When Theodore Roosevelt spoke of “the man in the arena” who “knows great enthusiasms, the great devotions, who spends himself in a worthy cause,” his words accurately describe trial lawyer, Santos Vargas.

While some attorneys enter the legal arena with a confident walk, Vargas was suddenly and unexpectedly tossed in very early in his career. He was just a few years out of law school when another attorney asked him to sit second chair in an upcoming jury trial. Wanting to get as much trial experience as possible, Vargas readily agreed, not realizing just how much experience he was about to acquire.

He reviewed the file and tried to get up to speed on the case as quickly as possible. The trial date arrived and immediately after jury selection, the first chair attorney leaned over to say he was stepping out for a moment, but would be right back. While he was out, the judge indicated she was ready for opening statements.

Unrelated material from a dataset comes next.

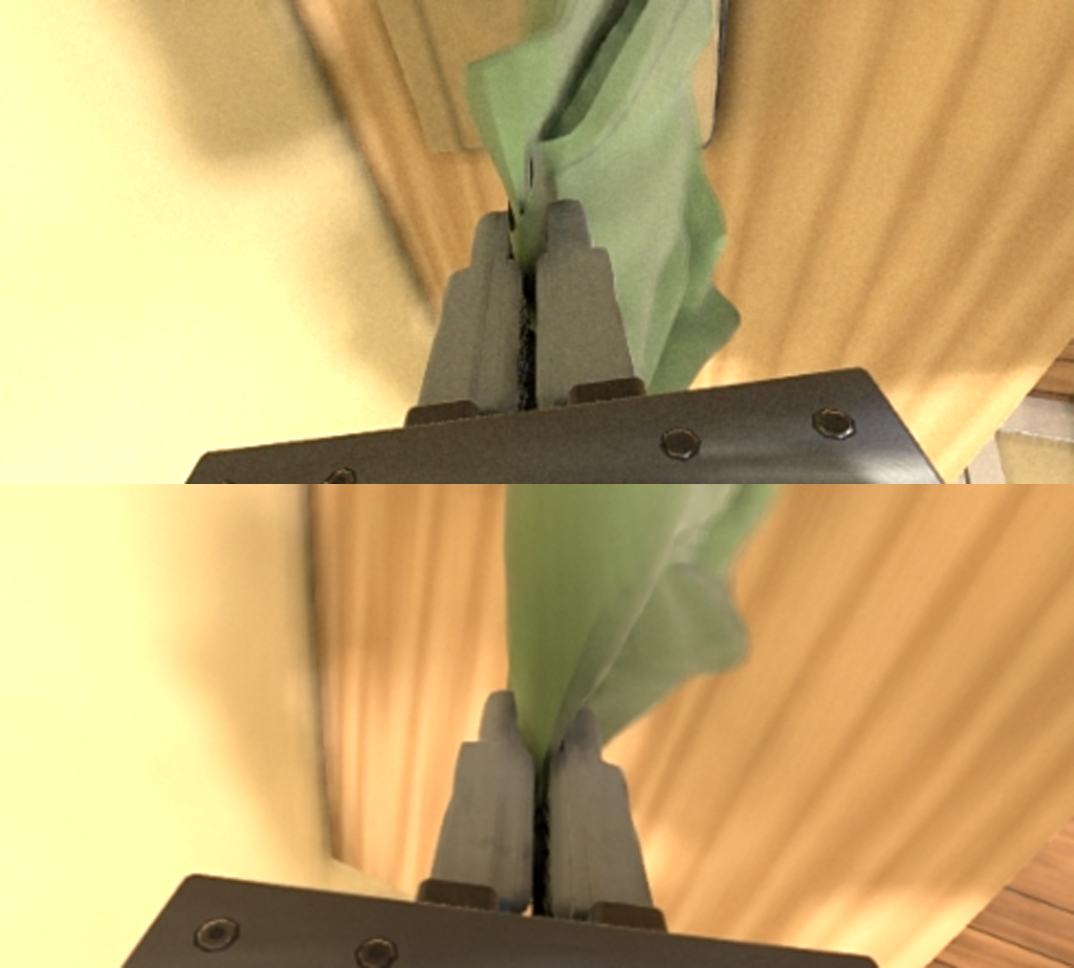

Unexpectedly, the lead attorney did not return. Vargas was granted permission to go find him, but the man, like Elvis, had left the building. Vargas returned to the courtroom and explained the situation to a judge who did not want to keep the jury waiting. As Vargas tells it, the judge said, “We have a jury in the box, you represent the plaintiff. We’re ready, so go ahead and give your opening statement, counselor.”

It’s the thrill, the thrill of the competition and the thrill of knowing that you can make a real impact for your clients.

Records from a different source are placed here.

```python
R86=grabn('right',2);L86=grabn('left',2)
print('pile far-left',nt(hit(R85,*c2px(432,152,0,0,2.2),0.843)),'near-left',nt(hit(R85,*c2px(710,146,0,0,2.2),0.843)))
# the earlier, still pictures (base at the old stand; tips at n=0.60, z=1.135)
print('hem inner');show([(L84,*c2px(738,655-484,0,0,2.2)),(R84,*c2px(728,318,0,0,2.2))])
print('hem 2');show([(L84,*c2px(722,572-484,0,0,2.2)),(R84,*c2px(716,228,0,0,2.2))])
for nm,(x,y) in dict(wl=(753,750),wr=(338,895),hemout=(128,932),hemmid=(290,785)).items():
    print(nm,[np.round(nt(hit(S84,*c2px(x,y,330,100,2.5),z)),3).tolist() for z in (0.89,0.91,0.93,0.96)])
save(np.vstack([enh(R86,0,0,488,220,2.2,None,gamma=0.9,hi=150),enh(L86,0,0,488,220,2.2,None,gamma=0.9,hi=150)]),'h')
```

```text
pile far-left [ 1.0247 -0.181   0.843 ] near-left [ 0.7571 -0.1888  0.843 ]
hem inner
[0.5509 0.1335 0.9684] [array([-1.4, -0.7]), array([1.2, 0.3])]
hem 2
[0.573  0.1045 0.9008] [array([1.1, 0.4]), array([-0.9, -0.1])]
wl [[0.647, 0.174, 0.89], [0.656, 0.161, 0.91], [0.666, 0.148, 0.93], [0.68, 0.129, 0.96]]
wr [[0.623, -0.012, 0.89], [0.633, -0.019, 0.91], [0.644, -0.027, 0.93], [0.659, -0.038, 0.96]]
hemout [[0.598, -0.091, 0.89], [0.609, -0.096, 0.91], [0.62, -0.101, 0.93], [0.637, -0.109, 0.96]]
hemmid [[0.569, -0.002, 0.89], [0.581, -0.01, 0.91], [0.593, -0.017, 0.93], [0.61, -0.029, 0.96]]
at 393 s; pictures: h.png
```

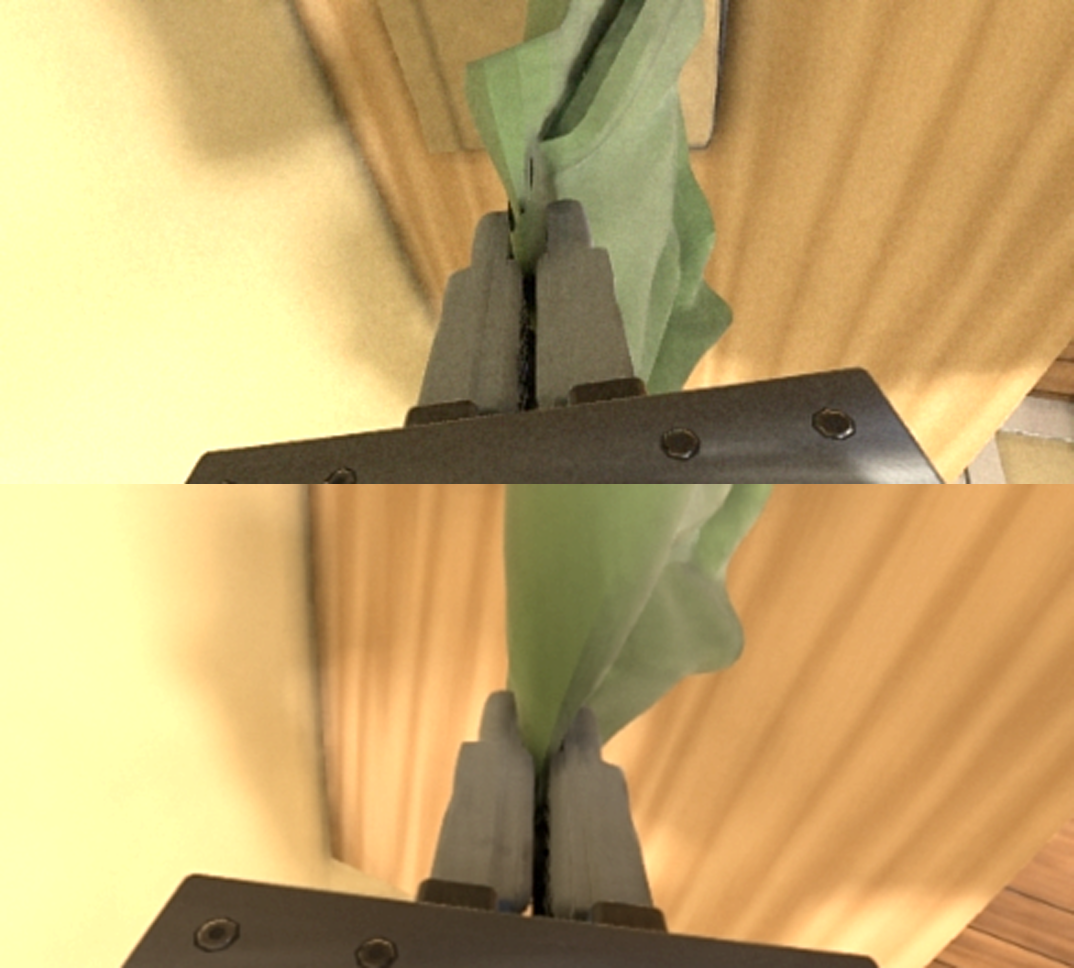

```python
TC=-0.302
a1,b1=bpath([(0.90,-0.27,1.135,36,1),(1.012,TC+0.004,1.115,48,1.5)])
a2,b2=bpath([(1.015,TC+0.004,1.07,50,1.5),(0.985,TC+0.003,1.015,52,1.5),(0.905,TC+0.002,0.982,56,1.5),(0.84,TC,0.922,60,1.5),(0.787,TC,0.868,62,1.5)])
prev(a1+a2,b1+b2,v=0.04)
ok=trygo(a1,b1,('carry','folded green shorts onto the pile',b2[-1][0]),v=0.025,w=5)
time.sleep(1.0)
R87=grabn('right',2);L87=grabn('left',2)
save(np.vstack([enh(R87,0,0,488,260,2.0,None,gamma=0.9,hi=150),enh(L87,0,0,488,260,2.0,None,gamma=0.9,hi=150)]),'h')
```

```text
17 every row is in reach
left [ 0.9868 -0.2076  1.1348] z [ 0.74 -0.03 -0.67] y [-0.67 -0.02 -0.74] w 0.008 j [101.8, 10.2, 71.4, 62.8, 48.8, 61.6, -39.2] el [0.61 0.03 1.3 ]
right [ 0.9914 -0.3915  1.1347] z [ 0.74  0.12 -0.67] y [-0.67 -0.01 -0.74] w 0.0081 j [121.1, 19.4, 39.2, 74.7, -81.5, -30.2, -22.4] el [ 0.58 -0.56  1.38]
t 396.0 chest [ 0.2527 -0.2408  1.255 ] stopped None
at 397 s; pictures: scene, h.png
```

Vargas says that case was a real trial by fire, but the jury returned a verdict in his client’s favor on liability and damages. “Talk about getting put on the spot and having to perform on-the-fly! But it was one of the best things that ever happened to me because there was no time to be scared about what was coming next. I just had to do it.”

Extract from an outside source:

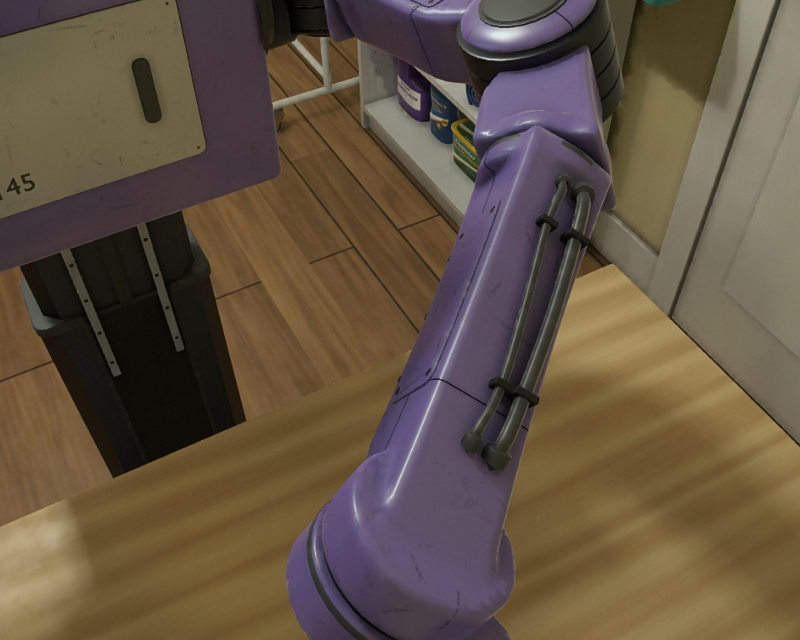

Vargas’ work ethic and resiliency in the arena of law comes in large part from the experiences of his parents who are immigrants. Both were from rural areas and lacked much in the way of formal education. His father arrived in the United States at the age of 17 and found work as a migrant farm worker. His mother arrived at age 15 and began work as a housekeeper. His dad eventually started his own small roofing company. “I learned all about hard work growing up on those roofs. It was a great lesson about completing a job no matter how hard. That really prepared me for the future. Those days motivated me to get ahead, to go to get an education, and to eventually go to law school,” he says.

“I grew up in Port Arthur, hometown of Jimmy Johnson. A tough town with a tough reputation,” he says. Growing up was something of an arena in itself. “As a kid you didn’t know what was in store for you. It was hard for me to dream. The idea of becoming a successful lawyer, much less a partner in a successful firm, was something that just never entered my mind. I’m really thankful to my parents for instilling that work ethic in me from a very early age. Growing up was tough, but my parents made sure we grew up appreciating hard work and valuing their work ethic.”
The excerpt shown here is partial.